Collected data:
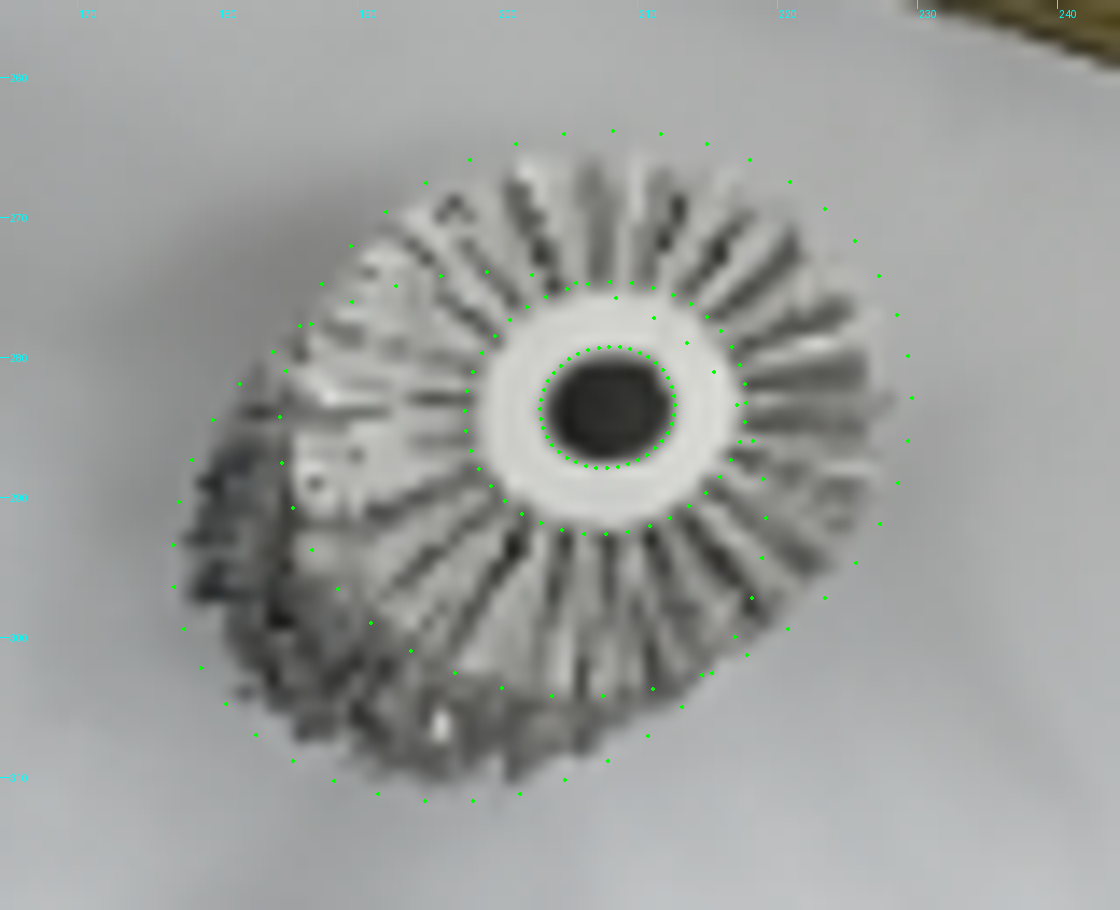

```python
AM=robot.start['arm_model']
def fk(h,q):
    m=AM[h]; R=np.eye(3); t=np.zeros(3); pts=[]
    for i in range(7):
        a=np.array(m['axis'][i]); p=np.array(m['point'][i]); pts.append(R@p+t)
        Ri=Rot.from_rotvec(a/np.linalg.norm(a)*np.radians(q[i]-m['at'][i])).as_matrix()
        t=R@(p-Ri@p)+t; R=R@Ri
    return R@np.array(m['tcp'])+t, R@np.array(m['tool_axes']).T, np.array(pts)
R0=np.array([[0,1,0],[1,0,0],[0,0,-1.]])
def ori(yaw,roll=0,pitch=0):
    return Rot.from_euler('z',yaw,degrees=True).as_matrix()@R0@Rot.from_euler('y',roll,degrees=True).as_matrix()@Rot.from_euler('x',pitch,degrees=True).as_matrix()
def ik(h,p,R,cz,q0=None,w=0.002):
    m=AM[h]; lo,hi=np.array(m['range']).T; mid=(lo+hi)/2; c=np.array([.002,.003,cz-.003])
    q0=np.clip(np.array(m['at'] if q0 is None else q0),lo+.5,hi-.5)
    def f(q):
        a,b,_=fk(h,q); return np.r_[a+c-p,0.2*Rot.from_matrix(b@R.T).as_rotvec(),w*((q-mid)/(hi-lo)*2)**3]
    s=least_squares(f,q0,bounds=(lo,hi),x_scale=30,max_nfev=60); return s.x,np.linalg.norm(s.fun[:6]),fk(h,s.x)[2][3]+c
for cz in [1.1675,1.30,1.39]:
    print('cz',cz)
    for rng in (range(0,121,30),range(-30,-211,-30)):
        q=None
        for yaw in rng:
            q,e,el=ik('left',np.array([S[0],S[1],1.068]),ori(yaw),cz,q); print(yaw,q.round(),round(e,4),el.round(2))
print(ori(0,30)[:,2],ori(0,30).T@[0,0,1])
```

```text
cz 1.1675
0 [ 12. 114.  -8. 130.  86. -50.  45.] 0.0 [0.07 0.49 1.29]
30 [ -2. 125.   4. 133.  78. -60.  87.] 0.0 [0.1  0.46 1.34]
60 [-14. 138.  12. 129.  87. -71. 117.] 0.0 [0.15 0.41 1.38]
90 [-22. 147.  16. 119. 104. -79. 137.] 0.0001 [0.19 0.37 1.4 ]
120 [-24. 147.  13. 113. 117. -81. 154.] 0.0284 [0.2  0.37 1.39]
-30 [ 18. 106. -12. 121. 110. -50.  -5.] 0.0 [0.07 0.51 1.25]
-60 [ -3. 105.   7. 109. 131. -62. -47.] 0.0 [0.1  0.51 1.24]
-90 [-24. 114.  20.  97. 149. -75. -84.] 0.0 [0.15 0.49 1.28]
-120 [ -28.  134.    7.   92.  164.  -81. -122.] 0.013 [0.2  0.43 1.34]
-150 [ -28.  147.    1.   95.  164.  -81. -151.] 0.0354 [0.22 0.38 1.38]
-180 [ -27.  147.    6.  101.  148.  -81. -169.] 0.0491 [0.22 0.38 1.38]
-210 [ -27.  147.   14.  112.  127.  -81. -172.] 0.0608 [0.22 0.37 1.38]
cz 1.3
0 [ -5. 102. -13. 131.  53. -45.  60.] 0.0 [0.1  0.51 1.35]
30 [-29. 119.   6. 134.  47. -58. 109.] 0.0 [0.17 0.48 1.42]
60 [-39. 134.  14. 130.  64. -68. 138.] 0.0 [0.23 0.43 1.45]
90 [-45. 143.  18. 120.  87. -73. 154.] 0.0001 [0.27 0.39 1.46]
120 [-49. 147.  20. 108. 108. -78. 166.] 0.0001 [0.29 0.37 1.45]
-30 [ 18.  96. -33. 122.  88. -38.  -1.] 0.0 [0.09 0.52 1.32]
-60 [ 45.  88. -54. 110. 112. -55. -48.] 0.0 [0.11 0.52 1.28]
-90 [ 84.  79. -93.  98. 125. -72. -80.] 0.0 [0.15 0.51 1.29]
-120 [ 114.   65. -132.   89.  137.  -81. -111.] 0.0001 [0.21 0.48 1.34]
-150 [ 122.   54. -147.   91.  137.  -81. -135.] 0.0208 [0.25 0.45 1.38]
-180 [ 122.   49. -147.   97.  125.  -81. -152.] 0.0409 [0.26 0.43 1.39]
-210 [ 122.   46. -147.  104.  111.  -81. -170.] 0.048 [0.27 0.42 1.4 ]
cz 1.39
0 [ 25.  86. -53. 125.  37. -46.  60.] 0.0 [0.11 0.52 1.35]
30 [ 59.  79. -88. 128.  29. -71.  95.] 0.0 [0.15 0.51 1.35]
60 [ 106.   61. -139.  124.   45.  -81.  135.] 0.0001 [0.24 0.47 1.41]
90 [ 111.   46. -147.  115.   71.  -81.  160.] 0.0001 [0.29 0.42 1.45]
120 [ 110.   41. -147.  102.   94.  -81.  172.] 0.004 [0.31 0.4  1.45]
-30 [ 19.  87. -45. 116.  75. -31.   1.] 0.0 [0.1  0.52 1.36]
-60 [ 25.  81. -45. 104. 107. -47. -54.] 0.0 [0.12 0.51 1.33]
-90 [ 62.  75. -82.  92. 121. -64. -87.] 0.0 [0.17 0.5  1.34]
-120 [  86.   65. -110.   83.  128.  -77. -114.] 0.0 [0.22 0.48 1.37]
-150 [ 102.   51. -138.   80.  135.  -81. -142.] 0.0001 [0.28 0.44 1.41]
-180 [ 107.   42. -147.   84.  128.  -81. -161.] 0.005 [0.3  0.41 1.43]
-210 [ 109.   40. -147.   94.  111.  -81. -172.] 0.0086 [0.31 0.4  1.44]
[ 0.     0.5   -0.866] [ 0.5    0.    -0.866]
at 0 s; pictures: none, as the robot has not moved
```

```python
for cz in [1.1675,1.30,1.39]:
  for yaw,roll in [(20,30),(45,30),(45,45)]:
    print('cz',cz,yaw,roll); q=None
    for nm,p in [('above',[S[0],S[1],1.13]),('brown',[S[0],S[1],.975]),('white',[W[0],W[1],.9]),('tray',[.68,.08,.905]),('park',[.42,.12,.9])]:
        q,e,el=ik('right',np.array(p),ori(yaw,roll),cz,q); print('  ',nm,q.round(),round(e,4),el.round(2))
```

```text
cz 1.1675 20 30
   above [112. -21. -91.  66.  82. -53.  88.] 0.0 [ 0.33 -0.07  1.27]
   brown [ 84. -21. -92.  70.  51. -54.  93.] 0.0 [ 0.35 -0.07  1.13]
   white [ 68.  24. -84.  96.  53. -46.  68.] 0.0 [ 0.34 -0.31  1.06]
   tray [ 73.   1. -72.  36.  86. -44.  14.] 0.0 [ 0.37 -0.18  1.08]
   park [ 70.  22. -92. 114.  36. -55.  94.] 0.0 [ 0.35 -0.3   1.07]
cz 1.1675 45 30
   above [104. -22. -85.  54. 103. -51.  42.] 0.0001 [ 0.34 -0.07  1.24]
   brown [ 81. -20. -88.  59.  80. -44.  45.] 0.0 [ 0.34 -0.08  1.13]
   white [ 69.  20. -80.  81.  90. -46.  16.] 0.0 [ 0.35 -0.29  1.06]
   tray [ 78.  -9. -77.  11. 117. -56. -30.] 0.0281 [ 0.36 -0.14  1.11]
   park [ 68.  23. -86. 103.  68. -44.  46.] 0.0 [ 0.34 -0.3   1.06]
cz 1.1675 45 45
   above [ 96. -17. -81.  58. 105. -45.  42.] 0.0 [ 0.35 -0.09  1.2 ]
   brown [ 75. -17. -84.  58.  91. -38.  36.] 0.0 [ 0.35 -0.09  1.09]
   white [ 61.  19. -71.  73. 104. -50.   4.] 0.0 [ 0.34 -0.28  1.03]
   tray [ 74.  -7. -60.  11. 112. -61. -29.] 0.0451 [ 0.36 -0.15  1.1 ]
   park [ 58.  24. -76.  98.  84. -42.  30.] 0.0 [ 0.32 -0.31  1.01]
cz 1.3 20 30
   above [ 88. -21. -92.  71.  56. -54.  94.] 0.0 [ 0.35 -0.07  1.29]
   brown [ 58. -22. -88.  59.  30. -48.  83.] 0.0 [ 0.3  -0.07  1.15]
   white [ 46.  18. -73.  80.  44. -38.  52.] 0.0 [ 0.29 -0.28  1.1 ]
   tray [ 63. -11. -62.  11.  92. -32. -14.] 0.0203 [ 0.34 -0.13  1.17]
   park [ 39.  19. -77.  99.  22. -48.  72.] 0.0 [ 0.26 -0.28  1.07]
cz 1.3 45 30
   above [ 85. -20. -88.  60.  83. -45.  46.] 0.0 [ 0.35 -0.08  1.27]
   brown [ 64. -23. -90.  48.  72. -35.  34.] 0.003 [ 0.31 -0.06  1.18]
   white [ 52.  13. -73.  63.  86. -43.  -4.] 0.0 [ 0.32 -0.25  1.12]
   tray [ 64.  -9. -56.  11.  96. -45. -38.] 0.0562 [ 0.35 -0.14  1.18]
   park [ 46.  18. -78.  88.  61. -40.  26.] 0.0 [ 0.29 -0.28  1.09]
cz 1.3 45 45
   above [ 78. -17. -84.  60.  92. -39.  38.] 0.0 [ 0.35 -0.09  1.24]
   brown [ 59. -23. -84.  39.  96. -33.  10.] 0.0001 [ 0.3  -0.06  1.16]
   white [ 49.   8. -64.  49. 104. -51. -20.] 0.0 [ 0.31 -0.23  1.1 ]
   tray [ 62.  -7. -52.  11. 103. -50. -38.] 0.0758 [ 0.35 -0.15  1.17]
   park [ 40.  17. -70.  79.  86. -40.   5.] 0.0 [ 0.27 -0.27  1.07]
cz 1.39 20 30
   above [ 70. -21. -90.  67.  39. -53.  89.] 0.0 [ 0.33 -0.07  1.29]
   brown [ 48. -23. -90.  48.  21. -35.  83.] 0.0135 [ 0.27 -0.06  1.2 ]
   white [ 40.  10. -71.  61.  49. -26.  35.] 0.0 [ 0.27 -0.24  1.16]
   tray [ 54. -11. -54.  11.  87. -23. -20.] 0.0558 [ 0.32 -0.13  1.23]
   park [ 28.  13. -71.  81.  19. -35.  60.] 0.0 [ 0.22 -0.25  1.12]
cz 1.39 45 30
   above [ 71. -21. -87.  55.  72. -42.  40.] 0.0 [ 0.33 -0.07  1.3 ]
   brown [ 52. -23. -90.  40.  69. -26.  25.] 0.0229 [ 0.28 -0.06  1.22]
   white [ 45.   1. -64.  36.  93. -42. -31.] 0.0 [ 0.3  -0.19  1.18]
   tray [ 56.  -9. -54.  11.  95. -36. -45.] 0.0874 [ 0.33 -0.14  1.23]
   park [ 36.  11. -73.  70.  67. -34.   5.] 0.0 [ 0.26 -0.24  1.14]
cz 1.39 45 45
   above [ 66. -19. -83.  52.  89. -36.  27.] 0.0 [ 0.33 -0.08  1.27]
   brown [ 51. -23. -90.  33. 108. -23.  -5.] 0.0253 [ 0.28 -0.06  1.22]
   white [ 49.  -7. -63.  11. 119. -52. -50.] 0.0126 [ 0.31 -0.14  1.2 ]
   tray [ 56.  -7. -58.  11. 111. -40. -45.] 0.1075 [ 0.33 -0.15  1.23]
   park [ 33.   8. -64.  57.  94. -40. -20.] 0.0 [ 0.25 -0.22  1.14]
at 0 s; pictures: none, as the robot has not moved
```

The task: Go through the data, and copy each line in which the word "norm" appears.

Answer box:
        Ri=Rot.from_rotvec(a/np.linalg.norm(a)*np.radians(q[i]-m['at'][i])).as_matrix()
    s=least_squares(f,q0,bounds=(lo,hi),x_scale=30,max_nfev=60); return s.x,np.linalg.norm(s.fun[:6]),fk(h,s.x)[2][3]+c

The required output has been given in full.